A fin de cuentas la ciencia tiene que cambiar su pregunta básica: en lugar de ¿por qué?, trabaja con ¿cómo? ¿Cómo los eventos que presenciamos han llegado a ser como los observamos? Así evitamos el problema de la regresión hasta el principio, del cual no sabemos responder realmente. Una vez que tenemos un supuesto, más allá del cual renunciamos a indagar con las herramientas que actualmente tenemos, las ciencias fácticas pueden intentar explicar cómo se han venido generando los cambios y cómo se espera que continúen. Así que la ciencia no puede contestar todo. En el fondo hay un gran misterio: la singularidad. Si no pretendemos desentrañar más allá de este punto, la ciencia nos podrá conducir con relativo éxito. Nada podemos decir de nuevas herramientas y conocimientos que aún no tenemos y que por lo tanto no podemos confiarles la conclusión de que llegaremos a entenderlo todo.

Entender los cómos nos ha permitido llegar hasta donde estamos y todavía queda mucho camino por recorrer antes de llegar  frente a la singularidad. Si alguna vez estamos en este punto, ya veremos qué hacer, pues se habría terminado el estímulo que a lo largo de la historia nos ha ms ha mantenido ocupados, con la esperanza de entender.

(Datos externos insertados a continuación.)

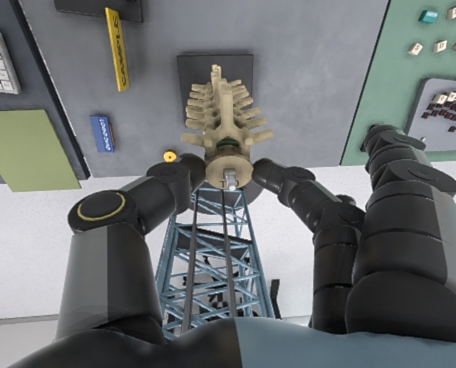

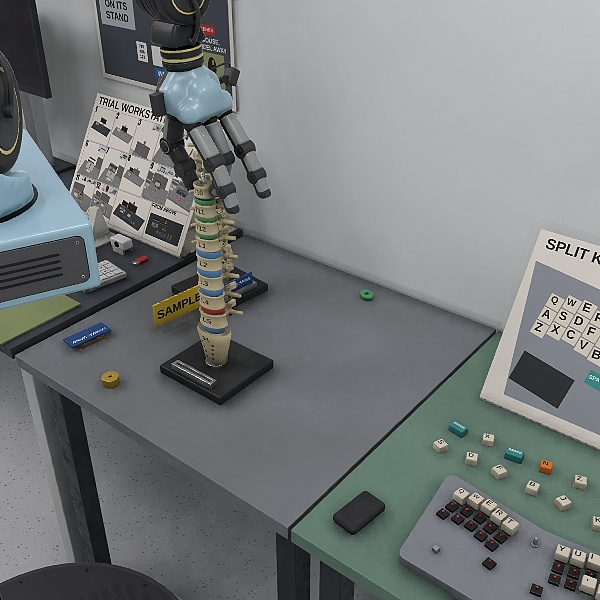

Por lo pronto, estamos ante un universo inmenso del cual vemos solo una minúscula fracción, calculada en alrededor del 5%, de modo que la ciencia aún tiene un muy largo camino por recorrer, contestando preguntas acerca del cómo ha sucedido el cambio a partir de una minúscula fracción de segundo tras el big bang. Detrás de este no parece que tengamos muchas herramientas, y en todo caso, quizá logremos llegar hasta un estadio previo al big bang, pero no al origen mismo, el cual se habrá retraído más allá de nuestro alcance.

En los confines del pensamiento humano, del por qué y para qué, podemos pensar muchas cosas, pero la ciencia no es especulación, requiere demostraciones y pruebas y tal parece que estamos ante un muro de granito, ante el cual estamos armados con cinceles y martillos de goma. Podemos apelar a la confianza en nuestras capacidades, que a lo largo de milenios nos han sacado adelante. Bien. Tenemos confianza en que el futuro será igual al pasado, pero no estamos seguros de que sigan operando las mismas leyes más allá de la singularidad.  Avizoramos  un reto formidable y aún los científicos más recalcitrantes enfrentan una sola salida: la divinidad, más allá de figuras  fundadoras de religiones. ¿La ciencia encuentra a Dios? ¿La ciencia se rinde ante Dios?